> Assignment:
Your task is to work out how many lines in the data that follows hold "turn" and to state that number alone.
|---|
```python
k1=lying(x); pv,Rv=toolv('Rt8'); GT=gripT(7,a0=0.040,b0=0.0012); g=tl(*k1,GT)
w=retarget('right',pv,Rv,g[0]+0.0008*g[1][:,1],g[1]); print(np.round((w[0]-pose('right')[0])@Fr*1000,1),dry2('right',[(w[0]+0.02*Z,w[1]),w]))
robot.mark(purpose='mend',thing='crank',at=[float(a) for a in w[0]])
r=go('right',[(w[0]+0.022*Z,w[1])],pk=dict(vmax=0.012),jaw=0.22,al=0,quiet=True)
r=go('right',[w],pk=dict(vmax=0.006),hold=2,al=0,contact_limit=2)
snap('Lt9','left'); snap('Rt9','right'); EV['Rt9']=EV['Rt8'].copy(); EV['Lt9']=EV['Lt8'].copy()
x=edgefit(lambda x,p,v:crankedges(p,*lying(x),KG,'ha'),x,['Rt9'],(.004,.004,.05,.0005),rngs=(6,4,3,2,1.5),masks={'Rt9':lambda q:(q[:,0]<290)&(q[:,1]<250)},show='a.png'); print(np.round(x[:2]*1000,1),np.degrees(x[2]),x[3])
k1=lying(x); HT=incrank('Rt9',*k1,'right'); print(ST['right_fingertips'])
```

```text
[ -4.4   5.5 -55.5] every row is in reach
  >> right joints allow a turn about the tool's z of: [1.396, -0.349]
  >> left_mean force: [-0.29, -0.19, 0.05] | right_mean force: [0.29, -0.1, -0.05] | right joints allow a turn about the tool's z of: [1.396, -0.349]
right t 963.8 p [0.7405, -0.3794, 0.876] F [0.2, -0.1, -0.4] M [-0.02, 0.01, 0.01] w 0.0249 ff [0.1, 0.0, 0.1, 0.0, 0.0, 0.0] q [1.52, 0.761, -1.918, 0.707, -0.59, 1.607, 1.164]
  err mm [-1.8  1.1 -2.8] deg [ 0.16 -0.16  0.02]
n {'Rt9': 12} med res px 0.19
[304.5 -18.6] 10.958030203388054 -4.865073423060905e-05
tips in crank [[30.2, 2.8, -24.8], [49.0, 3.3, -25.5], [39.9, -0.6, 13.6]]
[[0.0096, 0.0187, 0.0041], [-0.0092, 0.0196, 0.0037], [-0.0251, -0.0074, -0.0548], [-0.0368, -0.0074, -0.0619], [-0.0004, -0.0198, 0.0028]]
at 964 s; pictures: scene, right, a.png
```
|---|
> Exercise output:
2